PARA ALCANZAR
EL CIELO
Adelina y su esposo Remigio habían trabajado
en la hacienda La Piedad toda su vida.
Ahí nacieron, crecieron, y se casaron
cuando apenas tenían quince años. No conocían otra forma de vida, sus padres
también habían nacido y vivido ahí. De hecho no se sabía desde cuando sus
antepasados habían comenzado a trabajar en la hacienda. Tenían una choza que el
viento feroz a veces, estaba a punto de derribar. Y tres hijos los acompañaban,
también destinados a crecer, vivir y morir ahí. Todos asumían su vida con
resignación, como un destino tan determinado que era impensable que no pudiera ser así.
Acostumbrados
a la violencia y abuso de su patrón; eran sumisos, callados, temerosos y
prestos a obedecer todas las órdenes. Su vida era dura, con jornadas de sol a
sol, y poco dinero, demasiado poco incluso para obtener lo más necesario con
que sobrevivir. La escuela no estaba a su alcance, así que los niños comenzaban
a ganarse el pan, casi al mismo tiempo que aprendían a caminar.
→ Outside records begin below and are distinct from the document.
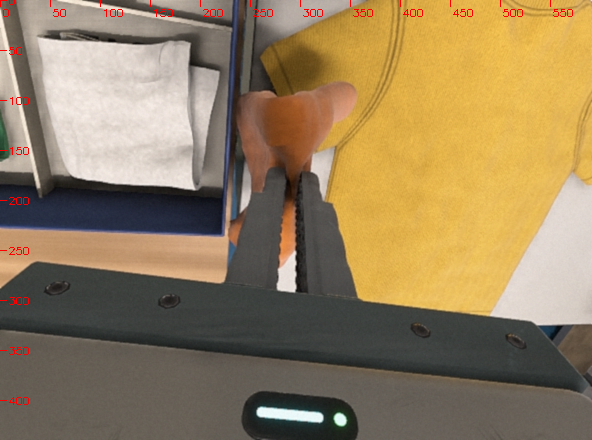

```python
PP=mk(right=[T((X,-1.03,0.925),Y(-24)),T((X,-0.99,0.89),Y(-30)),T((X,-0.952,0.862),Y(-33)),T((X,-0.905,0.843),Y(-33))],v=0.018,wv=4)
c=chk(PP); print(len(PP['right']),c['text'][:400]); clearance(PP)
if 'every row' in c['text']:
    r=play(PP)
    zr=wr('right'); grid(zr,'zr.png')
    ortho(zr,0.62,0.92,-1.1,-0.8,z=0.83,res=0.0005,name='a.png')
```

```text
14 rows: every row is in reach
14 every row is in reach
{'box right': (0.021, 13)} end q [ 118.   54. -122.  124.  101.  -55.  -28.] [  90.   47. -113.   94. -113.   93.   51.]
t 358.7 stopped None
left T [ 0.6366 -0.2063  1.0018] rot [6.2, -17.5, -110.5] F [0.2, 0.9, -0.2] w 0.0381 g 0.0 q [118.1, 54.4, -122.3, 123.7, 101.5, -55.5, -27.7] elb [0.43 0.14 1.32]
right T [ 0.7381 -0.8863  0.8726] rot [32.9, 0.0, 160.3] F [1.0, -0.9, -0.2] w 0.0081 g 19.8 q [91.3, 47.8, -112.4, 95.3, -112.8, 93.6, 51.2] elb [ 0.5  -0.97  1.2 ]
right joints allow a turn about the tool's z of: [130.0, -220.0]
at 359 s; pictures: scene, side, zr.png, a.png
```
El pago por su
trabajo era tan miserable que continuamente adquirían deudas. Y los intereses
que el patrón cobraba eran tan altos que la deuda crecía, con mayor rapidez que
los maizales. A pesar de las carencias logró hacerse de su propio caballo y unos pequeños ahorros.
Un día
Remigio llevó al ganado a pastar a los potreros del norte, en el camino una
culebra asustó al caballo, que encabritado se sacudió violentamente al jinete.
Quiso la mala suerte que su cabeza golpeara entre la cerca de piedras que
bordeaban el camino. Un ruido seco se escuchó al romperse los huesos. Quedo
tirado, sangrante, imposibilitado para levantarse. Pasaron las horas de la
tarde y cuando el sol estaba ocultándose y Remigio no volvió a la hacienda,
otros peones fueron a buscarle. Lo
hallaron pronto, cargándolo con cuidado se lo llevaron a la hacienda, él iba
inconsciente. Al ver el estado en que se encontraba y la gravedad de la herida
en la cabeza, comprendieron que no se salvaría. Vino el cura y estuvo con él durante
sus últimos minutos, dándole su bendición. A su esposa no le permitieron verlo.
Al día
siguiente fue enterrado dentro de los mismos terrenos de la hacienda. Unas
tablas viejas fueron usadas para construirle su ataúd. El sacerdote vino a
realizar la misa y a bendecir el cuerpo. Unas cuantas flores, cortesía del hacendado,
adornaron su tumba. Después del entierro el patrón llamó a Adelina para
informarle cuál era su situación ahora que su esposo había muerto. Él era el
depositario de los bienes de Remigio y de todos sus trabajadores. Le dijo que
la última voluntad del difunto expresada al sacerdote, había sido que con su
dinero ahorrado se le pagaran unas misas para que su alma alcanzara el descanso
eterno y que por lo tanto, también vendería su caballo y usaría el pago
obtenido para el mismo propósito.
Adelina como
siempre no dijo nada, ni ella ni nadie podía atreverse a contradecir la palabra
del patrón, que además estaba avalada por el sacerdote. Esta era una práctica
que se realizaba cada que moría algún peón con alguna pequeña propiedad. Los
beneficios iban a parar a manos del sacerdote y del patrón. Era la forma en que
ellos despojaban a las viudas y huérfanos de cualquier posible beneficio que
hubieran podido recibir por los bienes del familiar muerto. Cabizbaja y triste,
ella salió de la casa con las manos vacías y con tres niños hambrientos.